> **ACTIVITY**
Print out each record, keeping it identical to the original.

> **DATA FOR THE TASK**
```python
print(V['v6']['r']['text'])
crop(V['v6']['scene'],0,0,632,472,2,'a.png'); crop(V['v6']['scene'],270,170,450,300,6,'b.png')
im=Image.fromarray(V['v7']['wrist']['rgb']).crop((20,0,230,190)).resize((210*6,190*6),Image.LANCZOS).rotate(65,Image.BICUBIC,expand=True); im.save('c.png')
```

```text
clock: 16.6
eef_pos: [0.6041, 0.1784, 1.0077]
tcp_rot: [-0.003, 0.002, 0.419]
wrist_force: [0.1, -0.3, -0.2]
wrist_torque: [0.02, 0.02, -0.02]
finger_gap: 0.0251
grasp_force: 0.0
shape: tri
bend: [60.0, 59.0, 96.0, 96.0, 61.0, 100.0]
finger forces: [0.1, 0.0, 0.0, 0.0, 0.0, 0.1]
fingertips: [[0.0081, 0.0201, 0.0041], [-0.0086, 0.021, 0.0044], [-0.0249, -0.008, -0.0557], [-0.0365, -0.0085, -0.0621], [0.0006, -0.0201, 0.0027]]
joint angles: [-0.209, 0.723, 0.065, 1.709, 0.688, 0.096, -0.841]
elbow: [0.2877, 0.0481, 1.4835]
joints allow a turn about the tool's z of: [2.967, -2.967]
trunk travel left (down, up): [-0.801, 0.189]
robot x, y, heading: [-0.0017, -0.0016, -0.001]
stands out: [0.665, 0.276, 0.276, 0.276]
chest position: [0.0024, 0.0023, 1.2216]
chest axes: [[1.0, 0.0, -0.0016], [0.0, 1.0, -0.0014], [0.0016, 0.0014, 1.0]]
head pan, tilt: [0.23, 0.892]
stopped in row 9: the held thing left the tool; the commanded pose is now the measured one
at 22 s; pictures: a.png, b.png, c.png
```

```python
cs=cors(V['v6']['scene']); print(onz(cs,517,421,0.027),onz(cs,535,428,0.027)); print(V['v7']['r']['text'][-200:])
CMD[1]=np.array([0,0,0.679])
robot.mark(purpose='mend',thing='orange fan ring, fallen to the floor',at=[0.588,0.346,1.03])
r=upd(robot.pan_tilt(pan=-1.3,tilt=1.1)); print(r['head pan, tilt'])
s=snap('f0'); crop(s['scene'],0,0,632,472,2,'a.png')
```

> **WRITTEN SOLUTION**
```python
print(V['v6']['r']['text'])
crop(V['v6']['scene'],0,0,632,472,2,'a.png'); crop(V['v6']['scene'],270,170,450,300,6,'b.png')
im=Image.fromarray(V['v7']['wrist']['rgb']).crop((20,0,230,190)).resize((210*6,190*6),Image.LANCZOS).rotate(65,Image.BICUBIC,expand=True); im.save('c.png')
```

```text
clock: 16.6
eef_pos: [0.6041, 0.1784, 1.0077]
tcp_rot: [-0.003, 0.002, 0.419]
wrist_force: [0.1, -0.3, -0.2]
wrist_torque: [0.02, 0.02, -0.02]
finger_gap: 0.0251
grasp_force: 0.0
shape: tri
bend: [60.0, 59.0, 96.0, 96.0, 61.0, 100.0]
finger forces: [0.1, 0.0, 0.0, 0.0, 0.0, 0.1]
fingertips: [[0.0081, 0.0201, 0.0041], [-0.0086, 0.021, 0.0044], [-0.0249, -0.008, -0.0557], [-0.0365, -0.0085, -0.0621], [0.0006, -0.0201, 0.0027]]
joint angles: [-0.209, 0.723, 0.065, 1.709, 0.688, 0.096, -0.841]
elbow: [0.2877, 0.0481, 1.4835]
joints allow a turn about the tool's z of: [2.967, -2.967]
trunk travel left (down, up): [-0.801, 0.189]
robot x, y, heading: [-0.0017, -0.0016, -0.001]
stands out: [0.665, 0.276, 0.276, 0.276]
chest position: [0.0024, 0.0023, 1.2216]
chest axes: [[1.0, 0.0, -0.0016], [0.0, 1.0, -0.0014], [0.0016, 0.0014, 1.0]]
head pan, tilt: [0.23, 0.892]
stopped in row 9: the held thing left the tool; the commanded pose is now the measured one
at 22 s; pictures: a.png, b.png, c.png
```

```python
cs=cors(V['v6']['scene']); print(onz(cs,517,421,0.027),onz(cs,535,428,0.027)); print(V['v7']['r']['text'][-200:])
CMD[1]=np.array([0,0,0.679])
robot.mark(purpose='mend',thing='orange fan ring, fallen to the floor',at=[0.588,0.346,1.03])
r=upd(robot.pan_tilt(pan=-1.3,tilt=1.1)); print(r['head pan, tilt'])
s=snap('f0'); crop(s['scene'],0,0,632,472,2,'a.png')
```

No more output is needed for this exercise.